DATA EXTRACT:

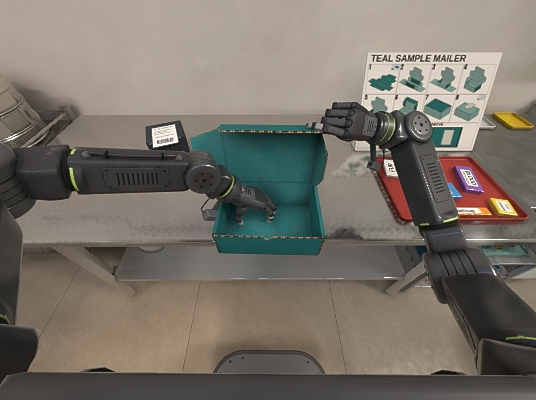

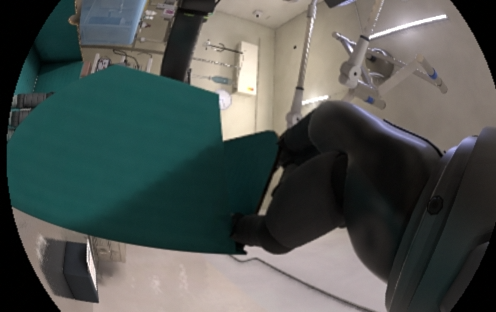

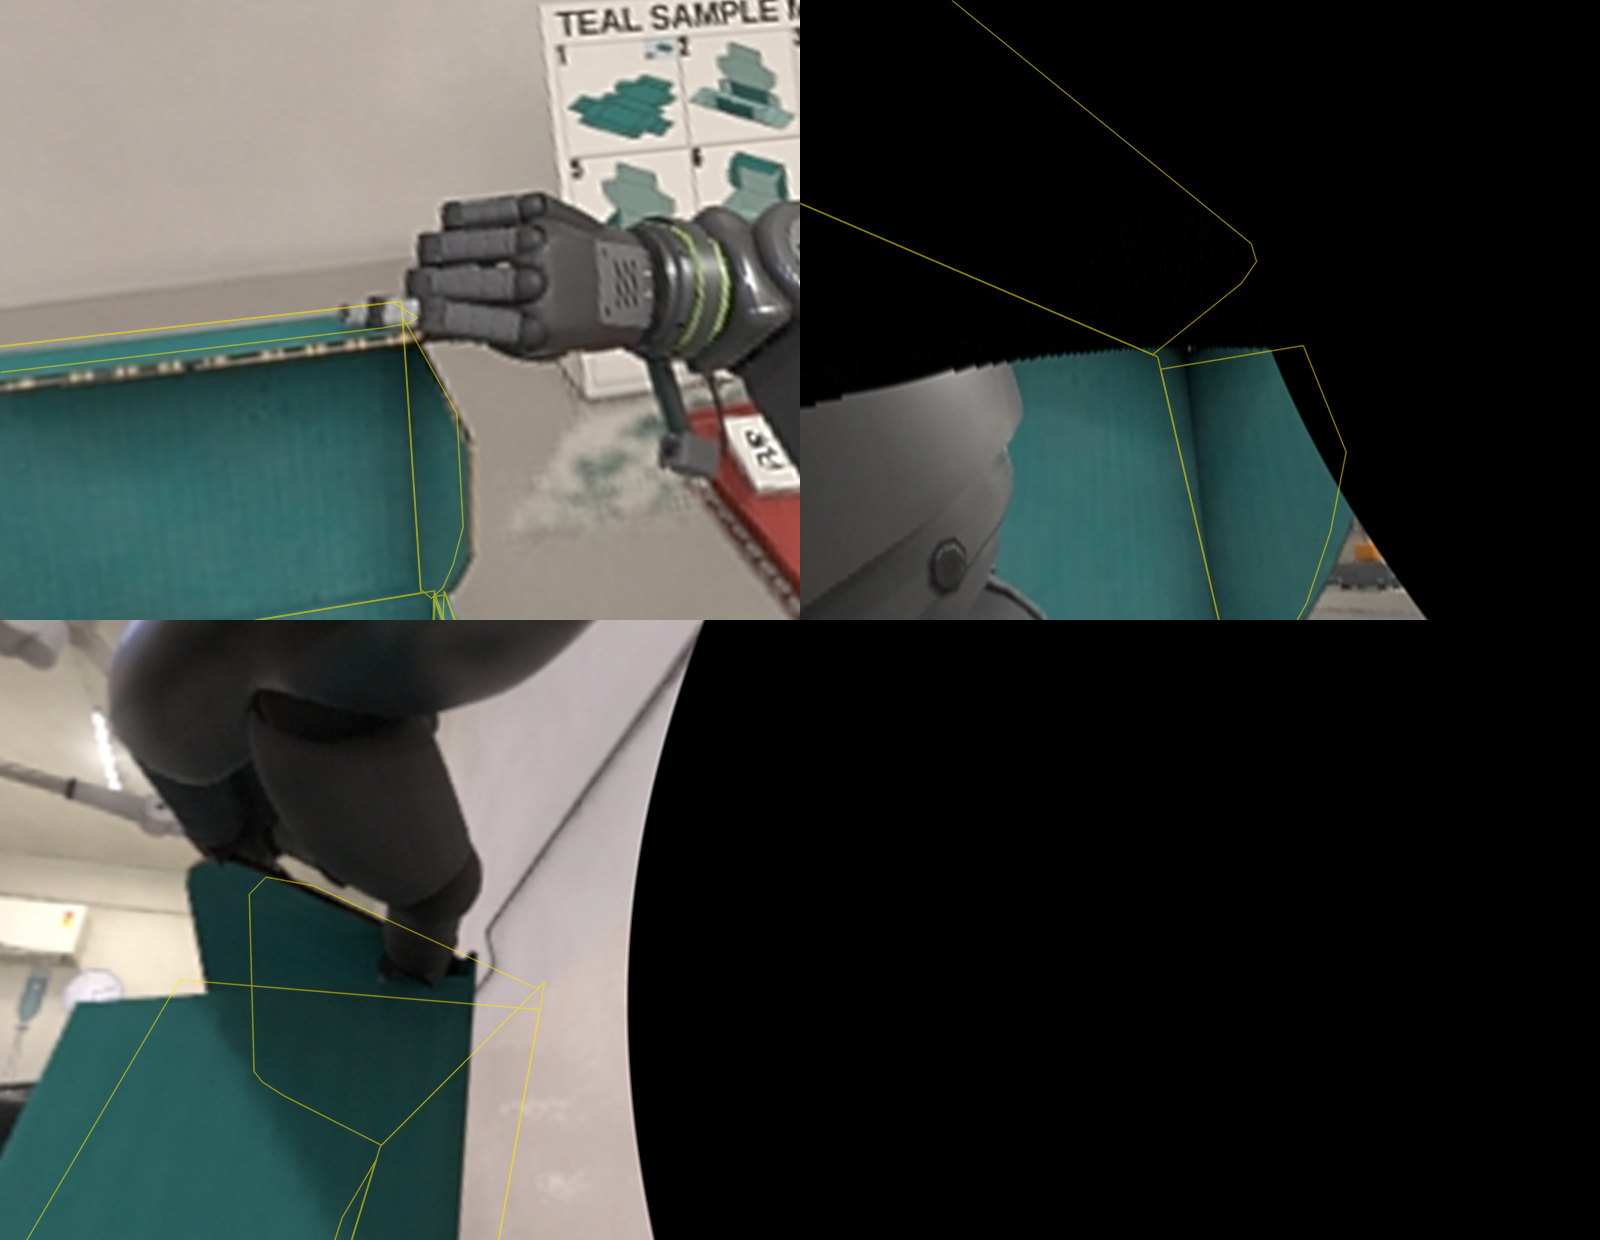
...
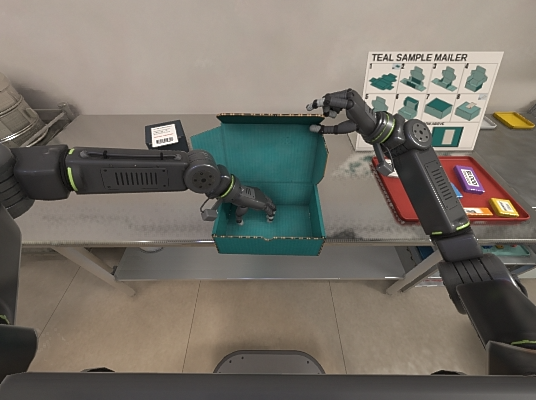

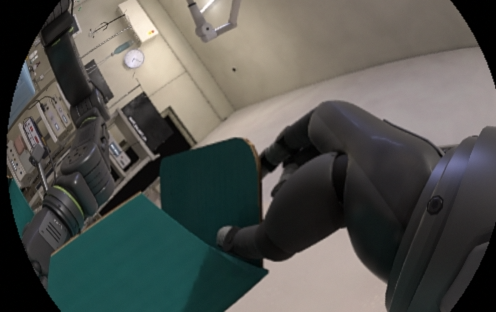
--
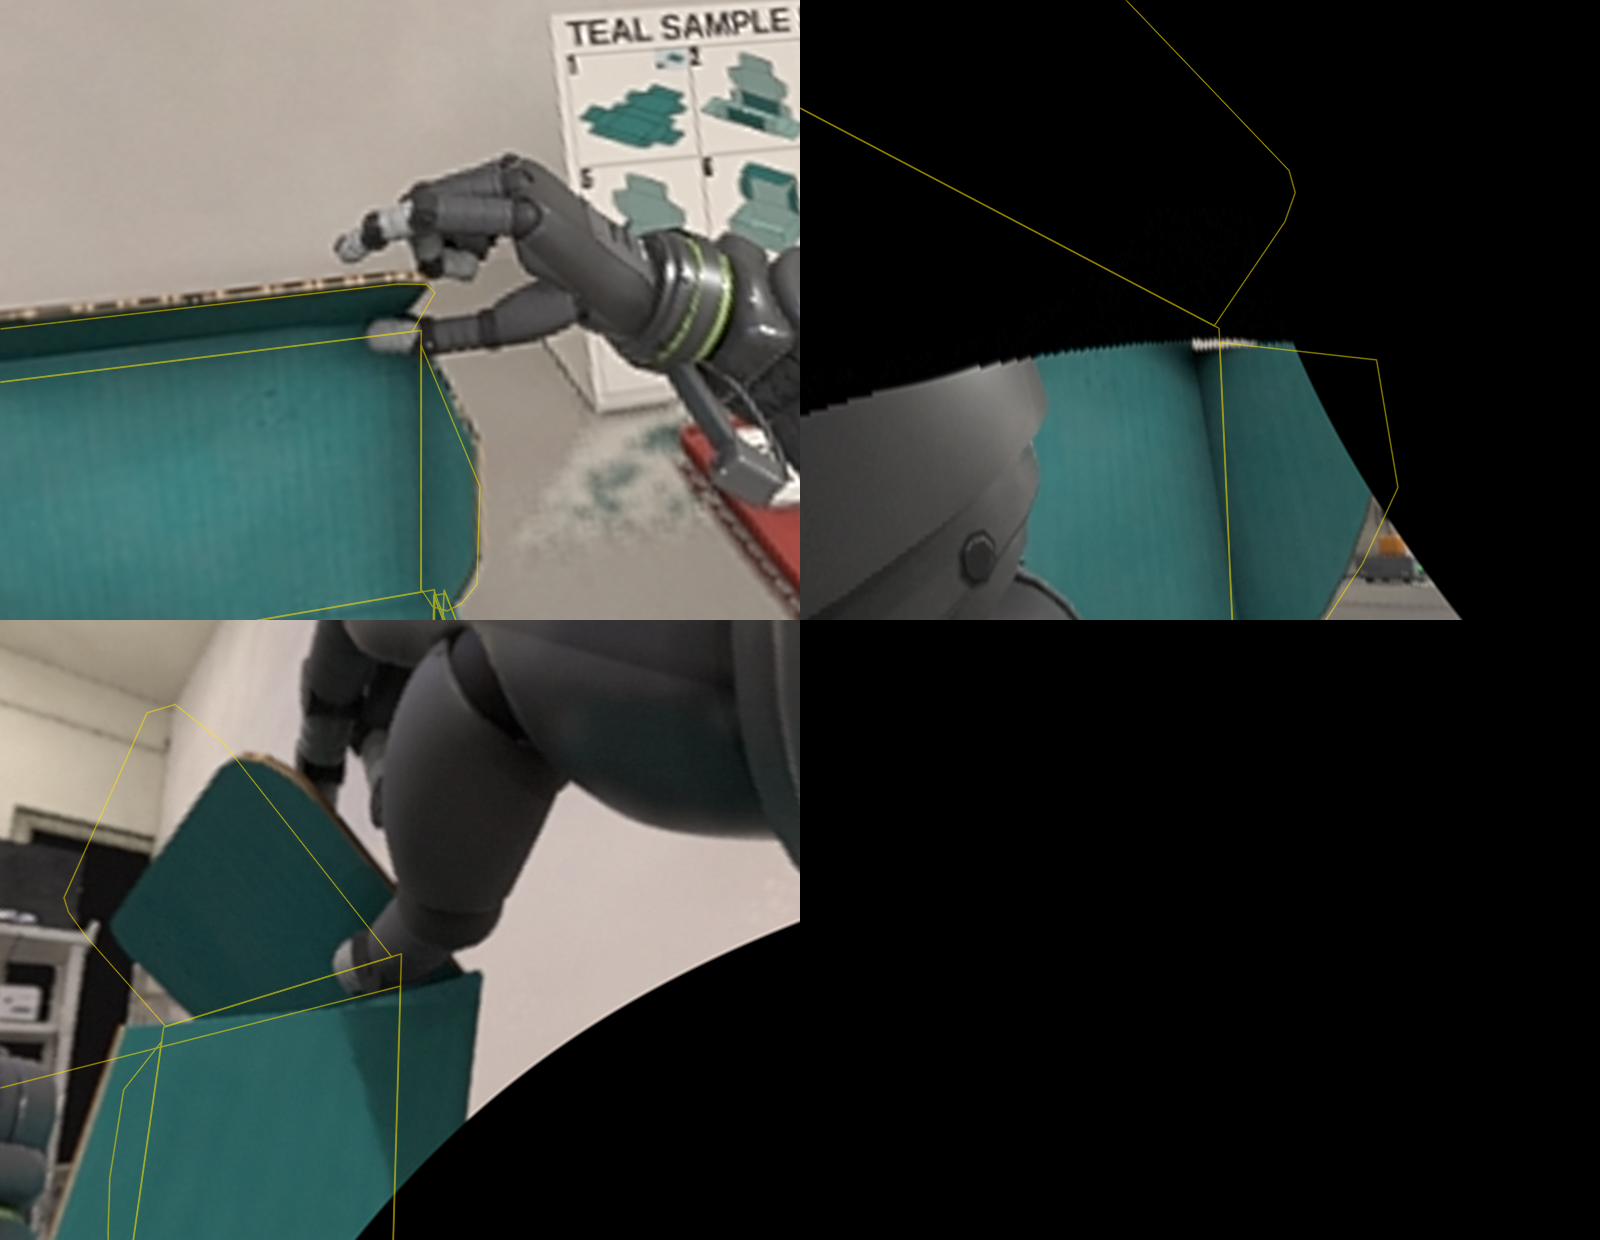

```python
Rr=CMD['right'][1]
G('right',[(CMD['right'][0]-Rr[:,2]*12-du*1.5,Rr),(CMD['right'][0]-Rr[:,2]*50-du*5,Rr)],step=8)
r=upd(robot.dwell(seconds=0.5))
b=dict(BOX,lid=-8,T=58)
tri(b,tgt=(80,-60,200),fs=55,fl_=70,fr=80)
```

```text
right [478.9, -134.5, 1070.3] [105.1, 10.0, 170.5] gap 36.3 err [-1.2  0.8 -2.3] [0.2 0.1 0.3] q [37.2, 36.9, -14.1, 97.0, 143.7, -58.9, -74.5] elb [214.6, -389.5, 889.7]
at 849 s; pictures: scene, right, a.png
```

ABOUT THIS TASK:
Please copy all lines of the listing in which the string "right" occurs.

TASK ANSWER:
Rr=CMD['right'][1]
G('right',[(CMD['right'][0]-Rr[:,2]*12-du*1.5,Rr),(CMD['right'][0]-Rr[:,2]*50-du*5,Rr)],step=8)
right [478.9, -134.5, 1070.3] [105.1, 10.0, 170.5] gap 36.3 err [-1.2  0.8 -2.3] [0.2 0.1 0.3] q [37.2, 36.9, -14.1, 97.0, 143.7, -58.9, -74.5] elb [214.6, -389.5, 889.7]
at 849 s; pictures: scene, right, a.png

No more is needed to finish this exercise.